Air cargo tonnages from Asia Pacific to Europe and North America have bounced back strongly in the last two weeks from their Lunar New Year holiday lull, with some signs of the worldwide market stabilizing following months of demand and rate declines.

After having reported last week that worldwide air cargo tonnages recovered faster and more strongly this year in the initial weeks since the annual Lunar New Year holiday downturn, we see now a continuing stabilizing trend for both tonnages and the global average rate, albeit significantly lower than those of early 2022, the latest preliminary figures from WorldACD Market Data indicate.

Figures for week 7 (13 to 19 February) show a small decrease (-2%) in worldwide tonnages compared with the previous week. On the pricing side, global average rates remained completely stable compared with the previous week, although underlying regional trends can differ strongly, particularly related to Asia Pacific.

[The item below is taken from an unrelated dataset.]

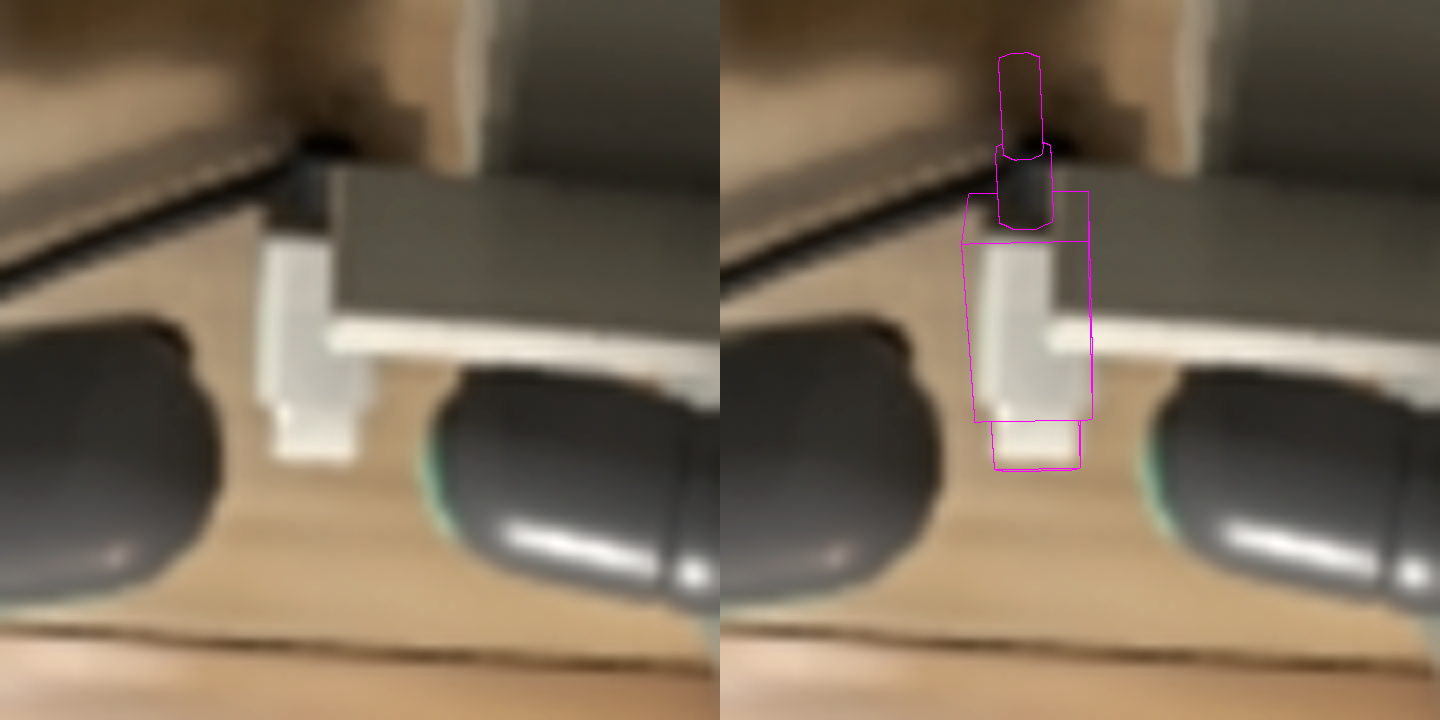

Comparing weeks 6 and 7 with the preceding two weeks (2Wo2W), tonnages are up +3% above their combined total in weeks 4 and 5, accompanied by a +3% increase in capacity, whereas average worldwide rates went up by +2% – based on the more than 400,000 weekly transactions covered by WorldACD’s data.

At a regional level, on a 2Wo2W basis, the post-Lunar New Year recovery in air cargo tonnages was still very notable on ex-Asia Pacific flows to Europe (+29%), Middle East & South Asia (+29%) and North America (+22%), respectively. The most-notable decreases were recorded from Central & South America to North America (-22%) and to Europe (-14%), for a large part driven by the pre-Valentine’s Day flower export surge.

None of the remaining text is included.